Bottom line? You're doing everything you can to help yourself. Keep working at it, it really does get better. I'm living proof.

Date: 2007-02-26 03:00 am (UTC)
From: [identity profile] baristababe.livejournal.com
Thank you. So much, really. :) It is comforting to know others are experiencing or have experienced similar problems . . .

. . . that fighting depression would always be like trying to outrun a condition that would never stop chasing me.

That's exactly how I feel sometimes, and it can be pretty terrifying. It's hopeful to know you've felt similarly in the past and now feel like the worst is behind you. Sometimes it's hard to keep working . . . keep going to therapy, keep on the medication, keep coping.
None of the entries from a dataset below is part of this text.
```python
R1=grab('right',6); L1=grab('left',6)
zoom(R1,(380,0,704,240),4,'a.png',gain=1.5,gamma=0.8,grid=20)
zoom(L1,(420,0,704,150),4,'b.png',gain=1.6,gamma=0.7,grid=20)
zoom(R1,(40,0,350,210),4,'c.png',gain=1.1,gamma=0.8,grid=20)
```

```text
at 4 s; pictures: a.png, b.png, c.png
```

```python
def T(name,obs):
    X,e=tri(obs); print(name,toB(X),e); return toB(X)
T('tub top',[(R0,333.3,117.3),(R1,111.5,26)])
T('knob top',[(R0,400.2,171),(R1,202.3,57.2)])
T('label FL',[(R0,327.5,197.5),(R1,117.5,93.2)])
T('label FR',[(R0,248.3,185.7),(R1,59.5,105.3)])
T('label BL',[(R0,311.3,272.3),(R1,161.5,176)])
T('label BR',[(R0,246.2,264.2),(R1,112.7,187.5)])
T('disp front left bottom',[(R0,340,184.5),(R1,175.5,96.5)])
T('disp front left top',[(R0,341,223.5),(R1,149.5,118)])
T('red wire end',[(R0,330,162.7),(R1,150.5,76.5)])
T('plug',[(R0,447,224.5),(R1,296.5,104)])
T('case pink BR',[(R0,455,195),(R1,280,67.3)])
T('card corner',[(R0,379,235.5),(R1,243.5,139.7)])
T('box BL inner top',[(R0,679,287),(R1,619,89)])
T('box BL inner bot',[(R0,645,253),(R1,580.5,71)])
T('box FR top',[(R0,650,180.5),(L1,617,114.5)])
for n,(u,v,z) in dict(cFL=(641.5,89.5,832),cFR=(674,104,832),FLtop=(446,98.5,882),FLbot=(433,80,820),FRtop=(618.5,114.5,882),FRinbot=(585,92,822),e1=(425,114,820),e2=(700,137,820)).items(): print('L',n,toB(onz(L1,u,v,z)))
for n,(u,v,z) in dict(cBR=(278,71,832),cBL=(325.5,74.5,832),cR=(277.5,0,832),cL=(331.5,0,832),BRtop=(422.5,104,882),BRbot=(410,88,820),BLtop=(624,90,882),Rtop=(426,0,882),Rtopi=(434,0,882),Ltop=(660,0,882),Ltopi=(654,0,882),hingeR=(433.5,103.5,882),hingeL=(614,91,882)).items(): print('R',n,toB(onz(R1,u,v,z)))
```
So, thank you.

Date: 2007-02-18 12:13 am (UTC)
From: [identity profile] wyntermoonwolf.livejournal.com
Happiness in those three areas is totally figurative.

1. Relationships. I'm currently single with no potential prospects and currently quite happy with it.
2. I can see how good health can affect your outlook on life. However, there are people who live with chronic pain and don't let it affect them.
3. With the income, I would have to say it's based on being able to provide for yourself and those under your care. That would be considered "success" for me. Some people need to have an excess of money in order to be happy.

Date: 2007-02-20 07:05 am (UTC)
From: [identity profile] baristababe.livejournal.com
I know, you're right. *sigh* I was having one of those days . . .

Date: 2007-02-20 08:01 am (UTC)
From: [identity profile] wyntermoonwolf.livejournal.com
12:01 AM.

Monday, part 2. It's back and it's pissed.

Date: 2007-02-18 03:05 am (UTC)
From: [identity profile] kittydelight.livejournal.com
My sarcasm is out of love! Those three things help happiness, but they don't equate it. I love Dilbert!